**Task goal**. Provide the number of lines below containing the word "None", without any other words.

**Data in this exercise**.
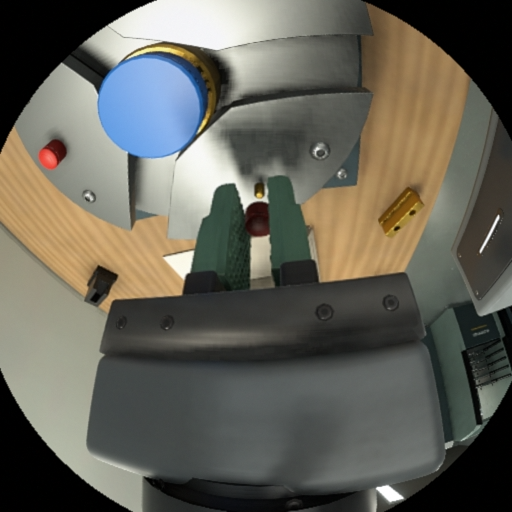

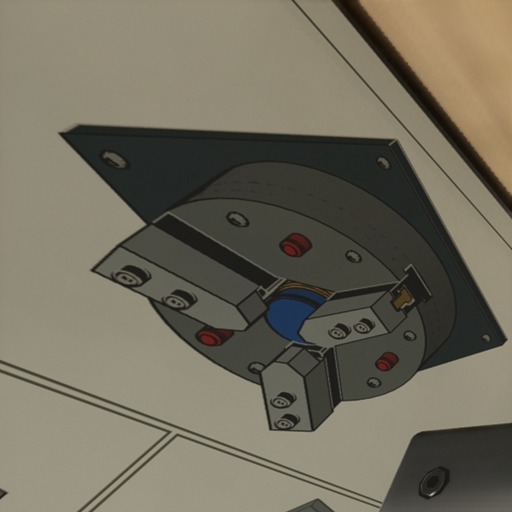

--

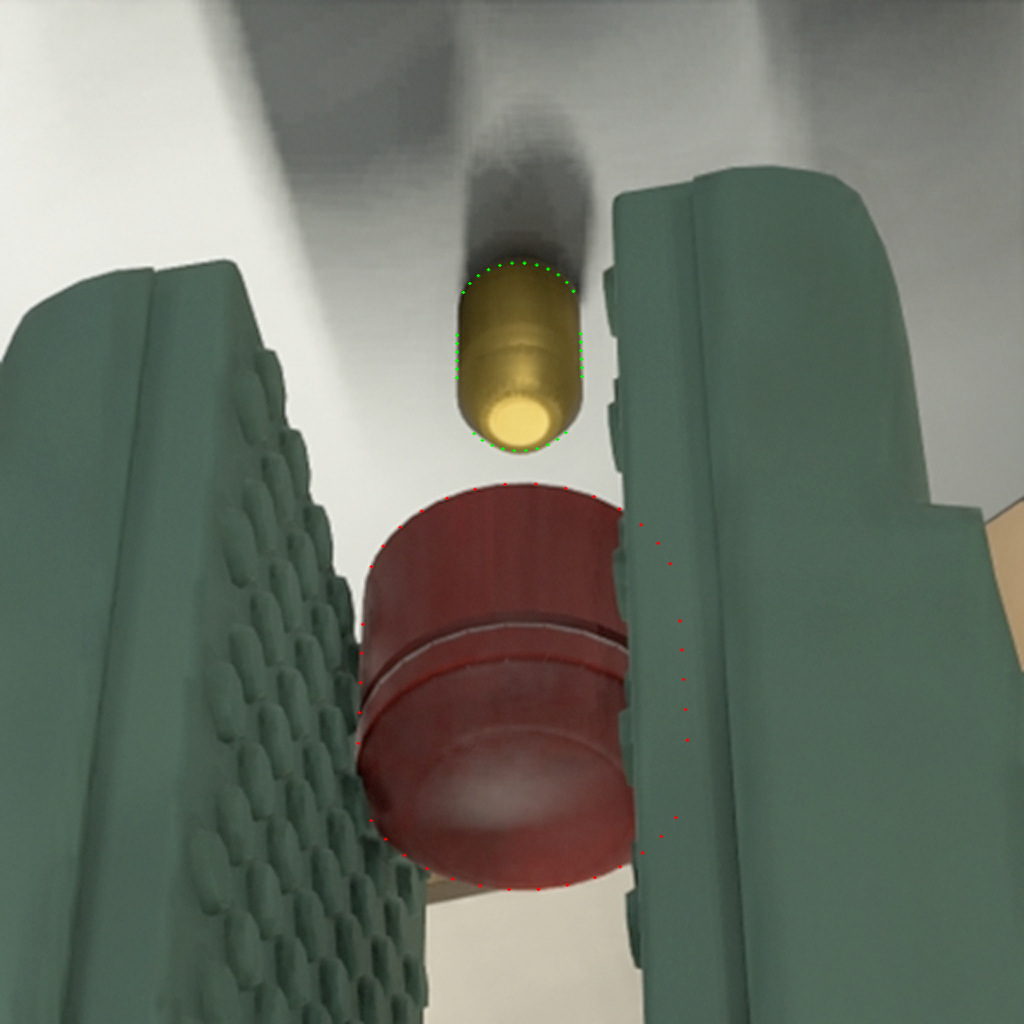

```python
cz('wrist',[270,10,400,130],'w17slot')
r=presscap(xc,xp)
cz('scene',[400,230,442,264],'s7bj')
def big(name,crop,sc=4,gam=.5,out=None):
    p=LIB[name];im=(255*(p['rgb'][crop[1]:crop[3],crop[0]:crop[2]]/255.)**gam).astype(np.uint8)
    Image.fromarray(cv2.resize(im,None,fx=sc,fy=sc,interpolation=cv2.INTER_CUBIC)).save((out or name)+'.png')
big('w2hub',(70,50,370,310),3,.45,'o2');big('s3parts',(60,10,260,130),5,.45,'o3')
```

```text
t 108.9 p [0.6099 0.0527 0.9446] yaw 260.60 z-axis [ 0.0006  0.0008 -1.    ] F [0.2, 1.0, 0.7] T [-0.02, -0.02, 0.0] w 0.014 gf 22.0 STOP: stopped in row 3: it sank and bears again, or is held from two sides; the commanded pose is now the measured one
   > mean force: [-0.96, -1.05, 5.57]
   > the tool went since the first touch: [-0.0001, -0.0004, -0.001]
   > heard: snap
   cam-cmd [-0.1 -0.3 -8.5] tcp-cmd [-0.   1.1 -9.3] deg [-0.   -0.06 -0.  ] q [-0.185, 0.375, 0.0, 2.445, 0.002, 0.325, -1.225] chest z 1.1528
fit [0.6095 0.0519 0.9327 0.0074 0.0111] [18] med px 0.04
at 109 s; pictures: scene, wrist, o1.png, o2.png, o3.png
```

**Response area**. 2